En la fábrica hay varios empleados que llevan muchísimo tiempo y conocen el oficio. «Siempre digo que cuando una fábrica artesanal cierra, no habrá otra que se abra, se pierde. Si dejamos de existir, habrá muchas piezas tradicionales que no se podrán recuperar en un momento en que las leyes buscan la conservación del patrimonio. Por eso, creo que todavía somos necesarios». Miquel pone el ejemplo de los balaustres de las escaleras de las casas señoriales. «Hemos decidido sacar matrices de las piezas antiguas que nos traen para rehabilitar y así intentar que no se pierdan y que podamos fabricarlas más adelante», dice.
De las cinco fábricas de cerámica que resisten en la isla «no creo que sobre ninguna –afirma Miquel– porque hay demanda. No llegamos a hacer ni el 10 % de la teja que se usa en Mallorca, la mayoría llega de fuera de la isla. Si hay voluntad por utilizar productos de aquí, de kilómetro cero, los tejares no tendrían que desaparecer».

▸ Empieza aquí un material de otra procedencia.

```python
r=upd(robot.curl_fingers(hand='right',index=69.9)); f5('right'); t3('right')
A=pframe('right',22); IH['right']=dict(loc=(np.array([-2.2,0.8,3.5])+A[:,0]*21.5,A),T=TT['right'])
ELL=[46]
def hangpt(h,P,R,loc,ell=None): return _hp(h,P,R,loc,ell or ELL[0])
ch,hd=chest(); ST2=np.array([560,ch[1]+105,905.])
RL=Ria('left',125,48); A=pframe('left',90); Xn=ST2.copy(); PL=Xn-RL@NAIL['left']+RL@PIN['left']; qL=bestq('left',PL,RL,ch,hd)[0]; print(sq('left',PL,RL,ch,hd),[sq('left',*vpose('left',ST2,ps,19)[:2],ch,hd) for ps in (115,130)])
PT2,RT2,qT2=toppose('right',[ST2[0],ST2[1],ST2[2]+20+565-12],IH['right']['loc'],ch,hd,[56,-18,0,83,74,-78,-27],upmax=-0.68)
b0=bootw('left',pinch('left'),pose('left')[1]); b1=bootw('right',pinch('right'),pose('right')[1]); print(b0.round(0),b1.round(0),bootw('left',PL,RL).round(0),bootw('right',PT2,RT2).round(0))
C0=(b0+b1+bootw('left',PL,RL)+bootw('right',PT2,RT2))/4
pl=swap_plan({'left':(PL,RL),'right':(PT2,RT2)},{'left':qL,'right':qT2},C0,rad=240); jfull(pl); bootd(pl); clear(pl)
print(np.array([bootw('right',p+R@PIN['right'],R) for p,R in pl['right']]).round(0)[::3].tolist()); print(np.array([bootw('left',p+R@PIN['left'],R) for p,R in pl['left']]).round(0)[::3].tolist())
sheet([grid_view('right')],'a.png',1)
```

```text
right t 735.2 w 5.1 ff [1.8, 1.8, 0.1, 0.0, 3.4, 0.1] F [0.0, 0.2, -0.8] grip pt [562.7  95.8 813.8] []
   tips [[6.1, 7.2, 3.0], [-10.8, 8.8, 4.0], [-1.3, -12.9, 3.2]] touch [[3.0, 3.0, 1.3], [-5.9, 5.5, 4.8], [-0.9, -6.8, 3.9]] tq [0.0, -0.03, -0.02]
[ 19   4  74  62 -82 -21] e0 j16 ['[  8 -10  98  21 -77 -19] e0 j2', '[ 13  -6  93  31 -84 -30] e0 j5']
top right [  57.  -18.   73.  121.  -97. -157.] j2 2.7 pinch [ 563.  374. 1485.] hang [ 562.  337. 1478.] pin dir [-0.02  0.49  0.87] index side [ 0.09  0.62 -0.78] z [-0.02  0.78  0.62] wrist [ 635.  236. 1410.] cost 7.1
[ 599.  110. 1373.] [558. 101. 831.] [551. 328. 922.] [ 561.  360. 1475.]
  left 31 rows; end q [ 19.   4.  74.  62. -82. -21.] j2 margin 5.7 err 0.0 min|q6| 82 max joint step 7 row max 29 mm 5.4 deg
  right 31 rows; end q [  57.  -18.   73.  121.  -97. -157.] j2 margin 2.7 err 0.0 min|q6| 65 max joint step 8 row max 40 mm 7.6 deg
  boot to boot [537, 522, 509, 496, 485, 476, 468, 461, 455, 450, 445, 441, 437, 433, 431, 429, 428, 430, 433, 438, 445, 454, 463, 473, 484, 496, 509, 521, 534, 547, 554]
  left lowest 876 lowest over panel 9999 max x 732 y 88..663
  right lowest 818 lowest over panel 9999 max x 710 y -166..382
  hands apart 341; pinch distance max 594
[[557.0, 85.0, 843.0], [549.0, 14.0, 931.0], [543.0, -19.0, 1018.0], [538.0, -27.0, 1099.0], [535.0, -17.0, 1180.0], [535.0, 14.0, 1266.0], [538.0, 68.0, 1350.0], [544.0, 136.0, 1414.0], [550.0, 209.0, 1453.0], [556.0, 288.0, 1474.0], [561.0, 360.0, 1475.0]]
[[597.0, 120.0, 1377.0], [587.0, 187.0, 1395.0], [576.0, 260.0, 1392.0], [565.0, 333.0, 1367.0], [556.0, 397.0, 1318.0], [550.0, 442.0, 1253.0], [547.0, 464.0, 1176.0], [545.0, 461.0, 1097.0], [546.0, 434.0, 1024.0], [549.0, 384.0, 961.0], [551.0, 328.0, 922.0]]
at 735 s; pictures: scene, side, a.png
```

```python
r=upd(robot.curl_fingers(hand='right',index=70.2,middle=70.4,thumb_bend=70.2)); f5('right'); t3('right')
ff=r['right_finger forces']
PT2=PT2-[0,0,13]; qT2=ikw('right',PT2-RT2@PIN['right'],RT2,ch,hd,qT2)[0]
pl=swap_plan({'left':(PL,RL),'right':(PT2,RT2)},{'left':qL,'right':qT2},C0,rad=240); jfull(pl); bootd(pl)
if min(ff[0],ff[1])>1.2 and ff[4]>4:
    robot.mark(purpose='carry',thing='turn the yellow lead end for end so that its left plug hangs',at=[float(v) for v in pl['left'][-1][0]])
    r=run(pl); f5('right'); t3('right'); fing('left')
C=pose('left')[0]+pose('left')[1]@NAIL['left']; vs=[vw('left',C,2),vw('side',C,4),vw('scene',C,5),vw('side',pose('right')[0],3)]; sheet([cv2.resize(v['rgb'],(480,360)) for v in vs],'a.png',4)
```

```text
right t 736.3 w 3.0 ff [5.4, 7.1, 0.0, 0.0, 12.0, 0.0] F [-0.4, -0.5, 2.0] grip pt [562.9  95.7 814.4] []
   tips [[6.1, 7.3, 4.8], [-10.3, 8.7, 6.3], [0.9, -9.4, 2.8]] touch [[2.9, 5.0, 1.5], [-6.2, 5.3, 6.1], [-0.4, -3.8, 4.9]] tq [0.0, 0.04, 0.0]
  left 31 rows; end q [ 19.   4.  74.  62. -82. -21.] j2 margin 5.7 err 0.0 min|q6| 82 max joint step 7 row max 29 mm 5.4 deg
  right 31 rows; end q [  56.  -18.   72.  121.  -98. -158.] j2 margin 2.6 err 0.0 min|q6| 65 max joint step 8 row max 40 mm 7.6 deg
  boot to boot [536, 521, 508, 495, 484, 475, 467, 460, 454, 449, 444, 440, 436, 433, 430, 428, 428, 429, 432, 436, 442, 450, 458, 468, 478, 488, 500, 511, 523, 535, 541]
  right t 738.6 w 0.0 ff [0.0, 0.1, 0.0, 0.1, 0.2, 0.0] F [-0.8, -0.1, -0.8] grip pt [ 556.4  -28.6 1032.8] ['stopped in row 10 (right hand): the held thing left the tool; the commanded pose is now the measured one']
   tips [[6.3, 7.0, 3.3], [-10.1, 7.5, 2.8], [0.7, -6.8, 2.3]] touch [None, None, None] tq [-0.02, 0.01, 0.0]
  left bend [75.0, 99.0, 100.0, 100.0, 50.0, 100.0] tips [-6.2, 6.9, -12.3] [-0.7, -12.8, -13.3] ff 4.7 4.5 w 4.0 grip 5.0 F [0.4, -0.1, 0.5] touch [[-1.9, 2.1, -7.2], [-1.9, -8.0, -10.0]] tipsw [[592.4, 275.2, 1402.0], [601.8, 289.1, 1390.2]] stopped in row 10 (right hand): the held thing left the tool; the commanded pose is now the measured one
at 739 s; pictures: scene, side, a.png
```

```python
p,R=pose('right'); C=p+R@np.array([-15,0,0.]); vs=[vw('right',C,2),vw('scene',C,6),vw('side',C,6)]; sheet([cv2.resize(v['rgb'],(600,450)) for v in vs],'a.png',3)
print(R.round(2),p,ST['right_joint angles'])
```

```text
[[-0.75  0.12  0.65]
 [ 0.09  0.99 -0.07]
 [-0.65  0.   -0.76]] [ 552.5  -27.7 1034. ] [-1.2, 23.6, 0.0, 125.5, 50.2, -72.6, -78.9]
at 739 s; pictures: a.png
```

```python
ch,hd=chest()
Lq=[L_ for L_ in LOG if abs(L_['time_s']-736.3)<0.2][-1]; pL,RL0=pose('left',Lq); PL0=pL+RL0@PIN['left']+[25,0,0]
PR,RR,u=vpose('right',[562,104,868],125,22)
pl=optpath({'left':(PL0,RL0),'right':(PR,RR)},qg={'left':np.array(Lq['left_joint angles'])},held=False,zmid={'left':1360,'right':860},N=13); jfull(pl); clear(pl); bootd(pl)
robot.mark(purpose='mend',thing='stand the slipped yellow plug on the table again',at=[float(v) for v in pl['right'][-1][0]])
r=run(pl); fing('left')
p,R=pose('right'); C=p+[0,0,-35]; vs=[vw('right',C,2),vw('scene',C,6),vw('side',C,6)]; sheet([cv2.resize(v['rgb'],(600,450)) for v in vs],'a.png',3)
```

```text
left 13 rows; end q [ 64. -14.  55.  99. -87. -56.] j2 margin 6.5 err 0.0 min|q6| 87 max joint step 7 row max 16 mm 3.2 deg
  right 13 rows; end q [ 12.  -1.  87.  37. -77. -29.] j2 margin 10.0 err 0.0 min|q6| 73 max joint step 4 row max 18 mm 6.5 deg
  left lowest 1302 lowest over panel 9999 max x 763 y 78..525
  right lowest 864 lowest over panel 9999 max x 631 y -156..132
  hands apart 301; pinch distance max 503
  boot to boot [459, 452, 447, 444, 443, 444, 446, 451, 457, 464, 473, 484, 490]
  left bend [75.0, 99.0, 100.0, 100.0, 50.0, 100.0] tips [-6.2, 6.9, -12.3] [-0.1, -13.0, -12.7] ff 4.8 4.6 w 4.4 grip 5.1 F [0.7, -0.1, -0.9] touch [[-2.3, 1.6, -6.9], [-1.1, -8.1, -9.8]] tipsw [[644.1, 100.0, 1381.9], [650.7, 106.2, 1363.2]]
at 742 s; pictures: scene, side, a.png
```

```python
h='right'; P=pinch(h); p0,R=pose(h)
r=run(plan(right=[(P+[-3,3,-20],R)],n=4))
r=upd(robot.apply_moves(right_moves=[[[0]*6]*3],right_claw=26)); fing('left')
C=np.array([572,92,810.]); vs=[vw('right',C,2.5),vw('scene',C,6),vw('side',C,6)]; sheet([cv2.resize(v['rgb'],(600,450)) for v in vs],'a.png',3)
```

Torres da el visto bueno a un palé de baldosa decorada para rehabilitar un apartamento en EE. UU. y nos muestra pequeñas piezas de barro para pavimento de obras públicas como escuelas y otras instalaciones. «La negociación para que la empresa siga va bien, aún sabiendo que el traspaso del negocio de padres a hijos es más sencillo…». A Miquel Torres le gusta estar al tanto de todo lo que ocurre en la fábrica. No aparenta 68 años, por eso está dispuesto a seguir un poco más. «Los amigos de mi edad me preguntan por qué vengo a la fábrica todos los días. Soy así». Eso sí, cuando puede se escapa, coge su caña de pescar y se marcha al sur de la isla con su barquito «a intentar pescar besugos». Es su manera de desconectar. Bueno, y haciendo paella mallorquina.